Te Kahurangi kicked another guilder out of his way and slammed himself into the plexglas separating the gantry from the cavern below. The sheet gave way with a crash, and the Pale Nomad found himself in freefall. Armour streaked red, the rest of the Carcharodons followed him out, beating aside the guilders blocking their path. They were still falling when the mining charges taped to the underside of the gantry detonated.
The shockwave flung Te Kahurangi across the chamber. His servos absorbed the impact, but the landing still kicked up a hail of grit and left the bare rock floor scarred. He found his feet swiftly, auto-senses piercing the haze left by the blast, his genhanced body unfazed by the sudden and violent dislocation.
He’d landed less than two dozen paces from the front ranks of the Guard cadets, who themselves had been pitched from their feet by the blast. His void brothers were around him, rising. The markers representing each member of the Command Squad still blinked green and unharmed on the visor display.

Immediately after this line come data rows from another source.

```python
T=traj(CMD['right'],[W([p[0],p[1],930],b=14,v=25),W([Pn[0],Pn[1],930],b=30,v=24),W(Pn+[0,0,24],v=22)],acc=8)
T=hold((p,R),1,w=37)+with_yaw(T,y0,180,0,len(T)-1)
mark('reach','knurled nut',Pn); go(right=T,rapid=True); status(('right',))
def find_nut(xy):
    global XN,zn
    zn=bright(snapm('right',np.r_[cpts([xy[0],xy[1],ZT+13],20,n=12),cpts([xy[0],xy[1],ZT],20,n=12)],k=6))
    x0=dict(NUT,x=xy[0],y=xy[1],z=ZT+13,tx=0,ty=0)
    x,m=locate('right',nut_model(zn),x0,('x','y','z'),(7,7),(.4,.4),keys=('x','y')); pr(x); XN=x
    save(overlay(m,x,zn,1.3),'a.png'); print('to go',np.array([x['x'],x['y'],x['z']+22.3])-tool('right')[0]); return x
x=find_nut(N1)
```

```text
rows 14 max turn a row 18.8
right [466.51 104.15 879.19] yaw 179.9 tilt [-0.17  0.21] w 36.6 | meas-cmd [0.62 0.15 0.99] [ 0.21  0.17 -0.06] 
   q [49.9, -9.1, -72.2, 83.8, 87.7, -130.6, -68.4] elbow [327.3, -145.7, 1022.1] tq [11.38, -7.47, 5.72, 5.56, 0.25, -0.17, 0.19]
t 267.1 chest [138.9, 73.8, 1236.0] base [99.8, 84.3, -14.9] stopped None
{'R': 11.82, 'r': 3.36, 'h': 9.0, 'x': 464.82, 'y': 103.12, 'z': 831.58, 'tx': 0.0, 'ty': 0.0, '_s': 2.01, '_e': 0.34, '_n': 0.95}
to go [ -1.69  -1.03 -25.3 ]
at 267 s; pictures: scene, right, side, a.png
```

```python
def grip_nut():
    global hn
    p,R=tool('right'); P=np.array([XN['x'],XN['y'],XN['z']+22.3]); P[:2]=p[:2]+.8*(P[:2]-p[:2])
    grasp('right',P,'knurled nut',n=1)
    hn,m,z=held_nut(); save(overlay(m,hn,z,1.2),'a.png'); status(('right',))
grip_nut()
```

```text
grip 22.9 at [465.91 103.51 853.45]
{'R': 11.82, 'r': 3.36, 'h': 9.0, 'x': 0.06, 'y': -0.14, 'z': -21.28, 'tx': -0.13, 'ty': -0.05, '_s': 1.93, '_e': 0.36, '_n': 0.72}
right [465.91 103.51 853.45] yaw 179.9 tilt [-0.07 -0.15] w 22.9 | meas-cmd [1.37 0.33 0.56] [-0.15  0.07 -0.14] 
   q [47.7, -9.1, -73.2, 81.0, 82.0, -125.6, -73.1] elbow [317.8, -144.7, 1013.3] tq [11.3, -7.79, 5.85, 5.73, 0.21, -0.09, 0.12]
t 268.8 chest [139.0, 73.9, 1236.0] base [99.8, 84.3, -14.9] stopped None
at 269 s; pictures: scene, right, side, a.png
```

The cadets opened fire. The first las-bolt – well-aimed or fortunate – struck Te Kahurangi’s helm, cracking off and snapping his head to one side. Another shot scored off his right pauldron, while a third and fourth slashed past to his left and right, their snap-crack reports joining the echo of the mining charge blast still bouncing back from the cavern’s scarred ceiling. He snarled. More shots darted wide. Some of the so-called cadets simply scattered.